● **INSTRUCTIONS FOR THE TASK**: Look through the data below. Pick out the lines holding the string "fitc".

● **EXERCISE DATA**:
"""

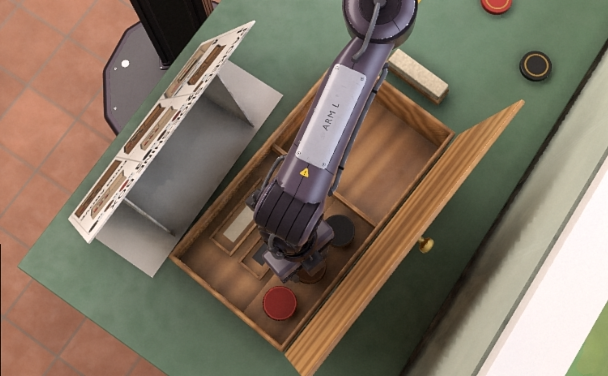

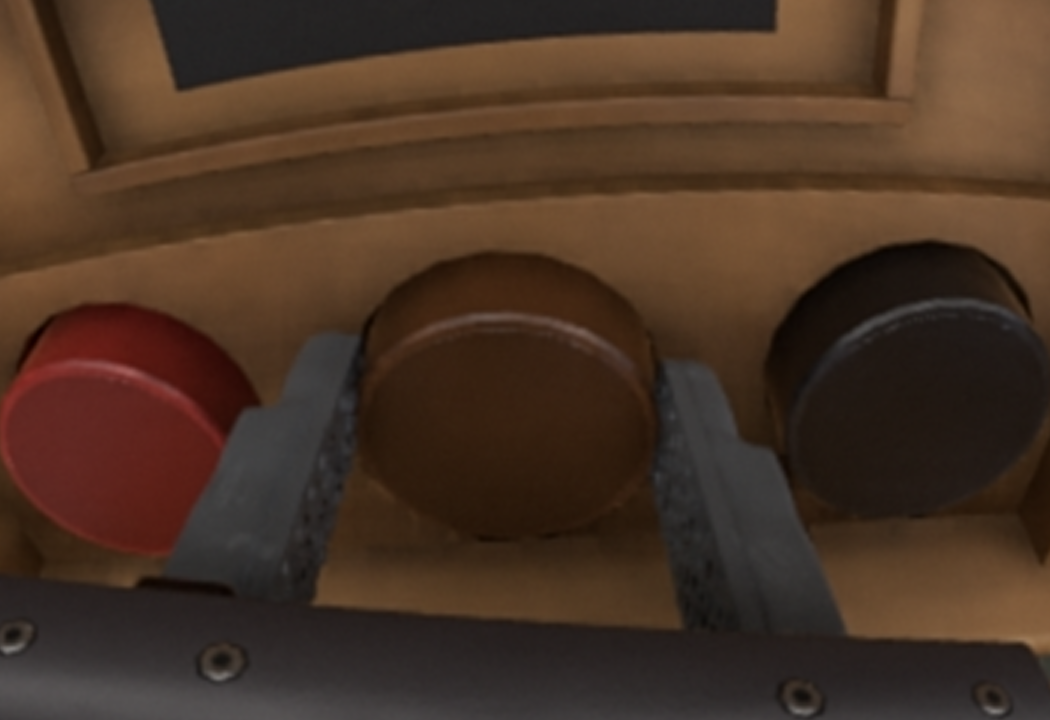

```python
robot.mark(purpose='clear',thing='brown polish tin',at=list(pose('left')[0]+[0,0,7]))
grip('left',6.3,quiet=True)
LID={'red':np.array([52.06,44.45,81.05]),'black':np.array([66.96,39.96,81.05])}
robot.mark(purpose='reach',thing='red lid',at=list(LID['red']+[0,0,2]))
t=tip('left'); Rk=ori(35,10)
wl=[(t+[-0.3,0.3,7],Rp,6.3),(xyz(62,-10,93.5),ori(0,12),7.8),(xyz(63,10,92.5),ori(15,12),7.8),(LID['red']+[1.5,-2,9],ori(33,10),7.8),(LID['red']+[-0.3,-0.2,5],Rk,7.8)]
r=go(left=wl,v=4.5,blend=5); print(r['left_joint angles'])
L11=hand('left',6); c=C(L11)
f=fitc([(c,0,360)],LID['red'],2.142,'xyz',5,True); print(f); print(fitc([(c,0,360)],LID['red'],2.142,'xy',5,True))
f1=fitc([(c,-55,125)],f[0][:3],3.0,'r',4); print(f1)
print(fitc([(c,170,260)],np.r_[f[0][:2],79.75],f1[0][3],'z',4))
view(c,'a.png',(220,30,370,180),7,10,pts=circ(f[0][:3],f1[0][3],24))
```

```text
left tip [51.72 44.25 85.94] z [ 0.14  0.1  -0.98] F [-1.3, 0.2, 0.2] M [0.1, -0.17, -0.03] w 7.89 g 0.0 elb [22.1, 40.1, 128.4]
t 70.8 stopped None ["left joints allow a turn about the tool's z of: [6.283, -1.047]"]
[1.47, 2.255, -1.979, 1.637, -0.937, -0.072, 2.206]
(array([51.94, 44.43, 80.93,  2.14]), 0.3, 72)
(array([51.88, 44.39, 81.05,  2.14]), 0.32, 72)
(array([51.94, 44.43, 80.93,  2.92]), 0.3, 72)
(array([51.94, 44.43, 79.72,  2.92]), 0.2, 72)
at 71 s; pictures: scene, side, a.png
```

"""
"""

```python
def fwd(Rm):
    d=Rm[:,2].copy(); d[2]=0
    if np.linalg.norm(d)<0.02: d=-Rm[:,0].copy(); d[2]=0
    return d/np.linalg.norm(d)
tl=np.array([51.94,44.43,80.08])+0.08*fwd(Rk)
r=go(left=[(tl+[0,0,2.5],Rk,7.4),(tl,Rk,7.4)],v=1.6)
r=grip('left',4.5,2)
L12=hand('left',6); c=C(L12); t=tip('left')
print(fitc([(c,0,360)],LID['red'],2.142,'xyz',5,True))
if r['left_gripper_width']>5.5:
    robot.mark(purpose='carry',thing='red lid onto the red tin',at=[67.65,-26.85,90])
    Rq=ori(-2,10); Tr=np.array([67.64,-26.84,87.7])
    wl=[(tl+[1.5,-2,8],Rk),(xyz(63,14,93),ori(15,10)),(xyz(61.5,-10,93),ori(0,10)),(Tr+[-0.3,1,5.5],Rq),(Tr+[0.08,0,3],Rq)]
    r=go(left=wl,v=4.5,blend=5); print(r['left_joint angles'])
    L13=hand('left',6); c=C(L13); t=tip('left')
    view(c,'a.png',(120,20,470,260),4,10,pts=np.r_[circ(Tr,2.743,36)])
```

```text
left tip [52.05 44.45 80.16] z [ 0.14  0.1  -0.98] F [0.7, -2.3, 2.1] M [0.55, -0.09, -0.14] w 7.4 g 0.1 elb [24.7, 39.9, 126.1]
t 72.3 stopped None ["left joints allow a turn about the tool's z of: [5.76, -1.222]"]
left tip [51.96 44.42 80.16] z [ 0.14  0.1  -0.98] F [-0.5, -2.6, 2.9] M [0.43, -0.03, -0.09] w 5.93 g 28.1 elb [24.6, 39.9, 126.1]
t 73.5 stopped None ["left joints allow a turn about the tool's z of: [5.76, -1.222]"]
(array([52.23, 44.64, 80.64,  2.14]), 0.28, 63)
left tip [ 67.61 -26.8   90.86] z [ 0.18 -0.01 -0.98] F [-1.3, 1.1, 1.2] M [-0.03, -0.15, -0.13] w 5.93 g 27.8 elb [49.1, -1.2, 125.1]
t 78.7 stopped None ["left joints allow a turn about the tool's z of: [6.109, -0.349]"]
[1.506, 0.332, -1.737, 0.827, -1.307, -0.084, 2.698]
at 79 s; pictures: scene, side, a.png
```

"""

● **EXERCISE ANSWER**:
f=fitc([(c,0,360)],LID['red'],2.142,'xyz',5,True); print(f); print(fitc([(c,0,360)],LID['red'],2.142,'xy',5,True))
f1=fitc([(c,-55,125)],f[0][:3],3.0,'r',4); print(f1)
print(fitc([(c,170,260)],np.r_[f[0][:2],79.75],f1[0][3],'z',4))
print(fitc([(c,0,360)],LID['red'],2.142,'xyz',5,True))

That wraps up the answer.